Biological functions, including sleep and emotional processing, have become incredibly second nature for the human brain today, leading to a lack of awareness of cause/sustainment. Conditions such as Insomnia and Bipolar Disorder have become so commonplace that the anatomical implications are often overlooked. Undoubtedly, genetic predisposition plays a significant role in the existence of both Bipolar Disorder and sleep abnormalities like Sleep Paralysis. However, specific biochemical irregularities contribute significantly to onset symptoms, prolonged/exaggerated episodes, and co-morbidity. Sleep and mood regulation processes are complex and involve numerous biochemical pathways such as the Krebs cycle, CNS activity, dopaminergic systems, and neuroplasticity. However, the role of inhibitory neurotransmitters—particularly GABA and glycine—emerges as a critical factor in both Sleep Paralysis (SP) and Bipolar Disorder (BD). These neurotransmitters are essential for modulating brain activity, and their dysregulation may contribute significantly to both conditions. For instance, glycine influences sleep-wake regulation by modulating glutamatergic systems, while GABA, the primary inhibitory neurotransmitter, directly impacts mood regulation and sleep quality. The imbalance of these neurotransmitters may act as a trigger or an exacerbating factor for the onset and severity of manic episodes in BD and sleep paralysis in SP. The sudden/irregular inhibition of GABA/pGABA and glycine levels in the brain are proven to aggravate (or even jumpstart) symptoms of a Bipolar Manic episode as well as a simultaneous period of worsened sleep paralysis/abnormalities. Since comorbidity of sleep and mood disorders is significantly common, each abnormality fuels another, and as levels of neurotransmitters stray further from equilibrium, the cycle continues. To avoid prolonged psychological torture and the continued vicious cycle, both psychopharmacological and psychodynamic solutions have been implemented as preventative measures.

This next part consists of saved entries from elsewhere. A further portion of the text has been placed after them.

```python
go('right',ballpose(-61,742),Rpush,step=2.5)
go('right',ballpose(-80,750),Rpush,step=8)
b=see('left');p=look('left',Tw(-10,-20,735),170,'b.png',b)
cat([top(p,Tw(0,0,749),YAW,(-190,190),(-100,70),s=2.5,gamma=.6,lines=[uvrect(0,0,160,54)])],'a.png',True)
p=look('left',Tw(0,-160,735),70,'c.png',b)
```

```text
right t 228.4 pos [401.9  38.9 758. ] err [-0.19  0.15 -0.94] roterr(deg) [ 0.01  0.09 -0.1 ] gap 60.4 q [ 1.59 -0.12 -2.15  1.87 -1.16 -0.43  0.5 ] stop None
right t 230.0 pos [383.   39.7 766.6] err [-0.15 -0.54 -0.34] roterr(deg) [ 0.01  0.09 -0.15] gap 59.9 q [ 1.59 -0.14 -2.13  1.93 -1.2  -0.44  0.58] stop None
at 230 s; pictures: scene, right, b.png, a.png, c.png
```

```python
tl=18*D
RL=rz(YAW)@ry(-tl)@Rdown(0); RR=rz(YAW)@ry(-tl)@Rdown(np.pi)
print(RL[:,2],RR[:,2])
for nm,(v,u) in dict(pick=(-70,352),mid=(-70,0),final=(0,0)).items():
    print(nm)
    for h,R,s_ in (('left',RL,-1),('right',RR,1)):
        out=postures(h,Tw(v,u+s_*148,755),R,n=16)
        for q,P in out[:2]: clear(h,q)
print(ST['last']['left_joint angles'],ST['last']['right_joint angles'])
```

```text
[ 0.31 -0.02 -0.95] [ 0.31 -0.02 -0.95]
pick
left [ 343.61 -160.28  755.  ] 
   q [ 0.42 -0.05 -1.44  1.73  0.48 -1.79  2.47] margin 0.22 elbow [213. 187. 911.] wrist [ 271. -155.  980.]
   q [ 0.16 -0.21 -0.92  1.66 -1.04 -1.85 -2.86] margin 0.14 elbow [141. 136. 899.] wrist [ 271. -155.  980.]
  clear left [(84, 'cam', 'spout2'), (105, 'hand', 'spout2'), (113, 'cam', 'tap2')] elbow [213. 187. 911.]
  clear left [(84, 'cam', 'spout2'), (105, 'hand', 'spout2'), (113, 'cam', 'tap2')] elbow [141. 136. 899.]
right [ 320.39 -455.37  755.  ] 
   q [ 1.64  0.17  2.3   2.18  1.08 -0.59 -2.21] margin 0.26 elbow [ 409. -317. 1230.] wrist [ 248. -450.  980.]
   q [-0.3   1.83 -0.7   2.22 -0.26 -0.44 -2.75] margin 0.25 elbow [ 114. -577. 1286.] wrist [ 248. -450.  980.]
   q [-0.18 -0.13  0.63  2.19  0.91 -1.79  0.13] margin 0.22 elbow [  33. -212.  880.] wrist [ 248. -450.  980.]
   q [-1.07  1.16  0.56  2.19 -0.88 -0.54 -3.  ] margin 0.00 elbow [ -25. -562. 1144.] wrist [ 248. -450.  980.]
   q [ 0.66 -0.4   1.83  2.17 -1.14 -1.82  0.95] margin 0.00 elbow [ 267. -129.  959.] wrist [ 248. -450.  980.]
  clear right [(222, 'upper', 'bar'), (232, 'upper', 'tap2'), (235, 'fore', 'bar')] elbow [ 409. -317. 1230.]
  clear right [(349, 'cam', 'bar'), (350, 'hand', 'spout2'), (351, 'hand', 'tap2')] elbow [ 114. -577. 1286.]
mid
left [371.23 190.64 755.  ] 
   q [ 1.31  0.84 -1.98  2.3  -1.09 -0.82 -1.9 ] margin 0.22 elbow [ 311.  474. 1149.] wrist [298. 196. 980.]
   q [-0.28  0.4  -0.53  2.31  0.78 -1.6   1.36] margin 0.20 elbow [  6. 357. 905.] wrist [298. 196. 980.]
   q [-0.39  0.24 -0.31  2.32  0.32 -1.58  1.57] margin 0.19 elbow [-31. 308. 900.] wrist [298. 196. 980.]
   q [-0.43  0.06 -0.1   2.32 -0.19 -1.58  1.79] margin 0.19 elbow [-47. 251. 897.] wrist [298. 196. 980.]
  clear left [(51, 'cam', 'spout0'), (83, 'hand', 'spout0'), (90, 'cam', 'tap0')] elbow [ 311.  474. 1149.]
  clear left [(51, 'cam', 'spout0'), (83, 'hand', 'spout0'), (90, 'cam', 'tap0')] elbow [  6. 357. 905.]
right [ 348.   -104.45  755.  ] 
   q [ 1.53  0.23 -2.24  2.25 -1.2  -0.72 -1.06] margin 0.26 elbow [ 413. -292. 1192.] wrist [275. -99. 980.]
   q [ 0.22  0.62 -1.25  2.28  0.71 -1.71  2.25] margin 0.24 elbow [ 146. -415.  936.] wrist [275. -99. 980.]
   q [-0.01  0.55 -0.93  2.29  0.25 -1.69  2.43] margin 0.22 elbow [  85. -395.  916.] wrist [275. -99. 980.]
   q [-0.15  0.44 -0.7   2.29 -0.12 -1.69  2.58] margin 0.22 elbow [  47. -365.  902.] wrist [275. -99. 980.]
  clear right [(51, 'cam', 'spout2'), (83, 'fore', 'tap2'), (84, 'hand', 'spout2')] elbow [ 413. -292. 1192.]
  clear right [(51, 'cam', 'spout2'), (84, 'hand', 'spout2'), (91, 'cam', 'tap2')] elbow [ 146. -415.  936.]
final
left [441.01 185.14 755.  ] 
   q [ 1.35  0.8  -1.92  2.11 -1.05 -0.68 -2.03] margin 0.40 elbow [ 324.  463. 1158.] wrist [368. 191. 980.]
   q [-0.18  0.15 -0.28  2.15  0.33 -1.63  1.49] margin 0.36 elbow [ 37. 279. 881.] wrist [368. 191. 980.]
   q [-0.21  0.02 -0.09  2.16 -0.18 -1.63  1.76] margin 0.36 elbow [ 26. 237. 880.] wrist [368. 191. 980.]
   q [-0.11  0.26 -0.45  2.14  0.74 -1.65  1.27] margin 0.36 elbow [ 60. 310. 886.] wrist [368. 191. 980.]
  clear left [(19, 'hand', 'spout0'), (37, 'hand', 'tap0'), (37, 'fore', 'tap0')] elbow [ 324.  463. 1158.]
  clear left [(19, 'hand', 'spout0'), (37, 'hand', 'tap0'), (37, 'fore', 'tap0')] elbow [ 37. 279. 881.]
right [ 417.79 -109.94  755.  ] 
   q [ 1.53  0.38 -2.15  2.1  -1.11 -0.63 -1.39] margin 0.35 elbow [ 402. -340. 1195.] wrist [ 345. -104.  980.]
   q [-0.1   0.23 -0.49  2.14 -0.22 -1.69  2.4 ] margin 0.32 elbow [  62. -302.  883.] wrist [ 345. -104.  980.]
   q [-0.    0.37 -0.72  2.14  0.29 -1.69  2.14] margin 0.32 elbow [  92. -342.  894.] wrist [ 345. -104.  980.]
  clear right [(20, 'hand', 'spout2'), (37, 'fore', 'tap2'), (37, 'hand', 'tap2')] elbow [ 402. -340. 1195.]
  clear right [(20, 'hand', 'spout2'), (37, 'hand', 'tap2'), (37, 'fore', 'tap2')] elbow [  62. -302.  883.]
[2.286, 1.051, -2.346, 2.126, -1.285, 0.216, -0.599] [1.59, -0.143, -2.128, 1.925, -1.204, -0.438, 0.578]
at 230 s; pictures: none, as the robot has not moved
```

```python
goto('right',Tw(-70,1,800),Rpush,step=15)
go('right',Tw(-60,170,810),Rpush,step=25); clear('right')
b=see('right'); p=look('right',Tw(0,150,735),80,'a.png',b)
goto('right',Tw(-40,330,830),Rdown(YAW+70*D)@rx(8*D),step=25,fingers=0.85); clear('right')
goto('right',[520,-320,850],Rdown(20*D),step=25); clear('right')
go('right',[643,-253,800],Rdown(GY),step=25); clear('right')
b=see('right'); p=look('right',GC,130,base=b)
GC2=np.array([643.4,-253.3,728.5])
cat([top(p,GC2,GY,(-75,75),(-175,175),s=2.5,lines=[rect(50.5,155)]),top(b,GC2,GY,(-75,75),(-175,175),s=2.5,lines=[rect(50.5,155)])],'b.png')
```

2. Glycine/GABA: Mechanisms of Action

Glycine and GABA are inhibitory neurotransmitters that regulate mood, hormonal balance, and sleep processes. GABA, in particular, acts as the primary inhibitory neurotransmitter in the central nervous system, counterbalancing excitatory neurotransmitters like glutamate. Its dysfunction has been shown to directly contribute to symptoms of Bipolar Disorder (BD) by disrupting mood regulation and triggering manic episodes. Similarly, glycine is essential in regulating motor function and sleep-wake cycles. Its dysregulation, particularly in REM sleep, has been implicated in Sleep Paralysis (SP) episodes by impairing muscle atonia mechanisms during sleep. Both neurotransmitters have been shown to play a critical role in neuroplasticity, with imbalances potentially exacerbating the pathophysiology of both BD and SP. Often found in the spinal cord/plasma within the CNS, these neurotransmitters slow down/prevent neurons from firing, causing motor cortex and nerve functioning to decelerate, resulting in the sensation of relaxation in both the brain and muscle connectivity.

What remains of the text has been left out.